研究課題
本研究課題は、下垂体幹・前駆細胞が、時空間的にその局在と発現遺伝子を変化させている知見より、発生過程で幹細胞の性質が変化していると仮説をたて、幹細胞の起源を明らかにすることとその運命を追跡することを目的にした。下垂体幹・前駆細胞で特徴的に発現しているProp1、Prrx1、Prrx2、S100bに注目し、Cre/LoxPシステムを用いた細胞系譜追跡実験を試みた。その結果、Prrx1-CreERT2/CAG-CAT-Venusラット、S100b-CreERT2/CAG-CAT-Venusラットの作製に成功している。しかし、リコンビネーションを誘導するタモキシフェンを投与してもVenusの発現は得られなかった。ラットでの解析報告が少ないことや、ラットではタモキシフェンを4-OHタモキシフェンへ代謝する効率が悪い報告があることから、本動物を用いた解析が難しい可能性がある。そこで、私は新たに神経堤細胞に着目した。

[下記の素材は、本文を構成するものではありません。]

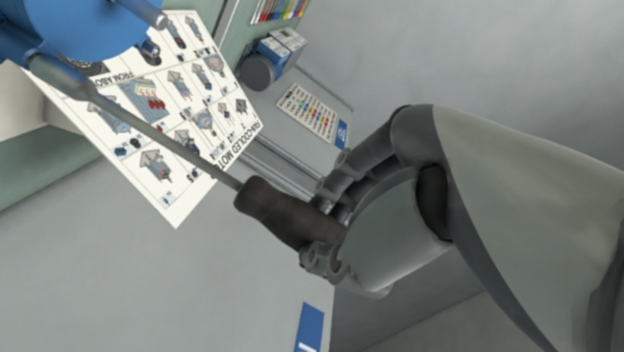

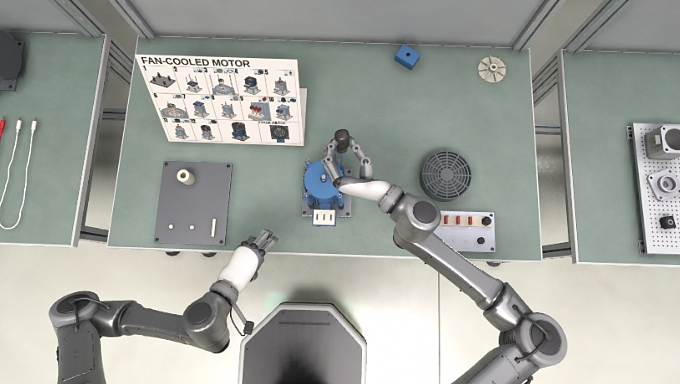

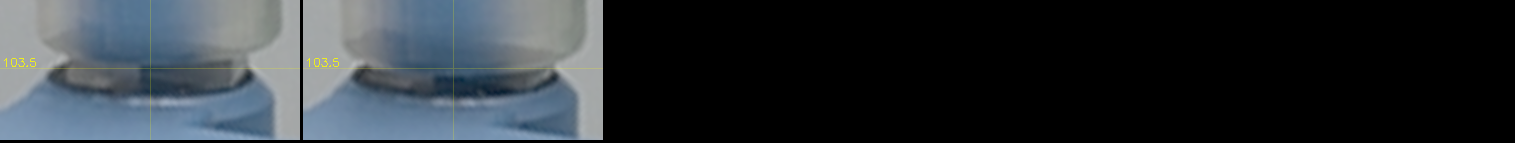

神経堤細胞は、神経管形成時に出現した後に大きく移動し、様々な組織に侵入、分化することが知られている。さらに、興味深いことに、侵入した一部の神経堤細胞は成熟後にも未分化性を維持し、成熟後の組織幹細胞として機能していることが知られている。下垂体では、神経堤細胞が存在することが知られているが、その詳細な解析は行われていない。これらのことから、下垂体に神経堤細胞が侵入しており、幹細胞として機能していると新たに仮説を立てた。実験には、神経堤細胞とその由来細胞を特異的に追跡が可能なP0-Cre/CAG-CAT-EGFPマウスを用いた。その結果、下垂体に神経堤細胞が侵入する時期と侵入後に下垂体幹細胞へ分化すること、全ての下垂体前葉ホルモン産生細胞へ分化していることを明らかにし、論文報告した。
3: やや遅れている
当初計画した、CreERT2ラットを用いた解析が順調に進んでおらず、新たに見出したP0-Cre/CAG-CAT-EGFPマウスを用いた神経堤細胞の解析を、海外の競合している研究者より早く論文発表することが求められる。Prrx1-CreERT2/CAG-CAT-Venusラット、S100b-CreERT2/CAG-CAT-Venusラットが、本当にVenusを発現しないのか、in vitroの解析により明らかにする。そのため、Prrx1がFibroblastで高発現していることに注目し、ラット尻尾よりFibroblastを抽出し、そのFibroblastに4-OHタモキシフェンを添加しVenusの発現を解析する。新たに見出した神経堤細胞と下垂体幹細胞との関連性を調べる。成熟下垂体で、神経堤由来SOX2陽性細胞が存在していることから、未分化性を維持している神経堤由来細胞が存在していることを明らかにしている。この神経堤由来SOX2陽性細胞が下垂体ホルモン産生細胞の供給を行なっているのか解析を行う。下垂体ホルモン標的器官を除去すると、下垂体細胞の構成が変化することが知られている。そこで、副腎除去を行った際の神経堤由来ACTH産生細胞の割合を測定したところ、神経堤由来ACTH産生細胞が有意に増加していたことから、神経堤由来細胞が副腎除去後にACTH産生細胞の供給に関与していることが示唆された。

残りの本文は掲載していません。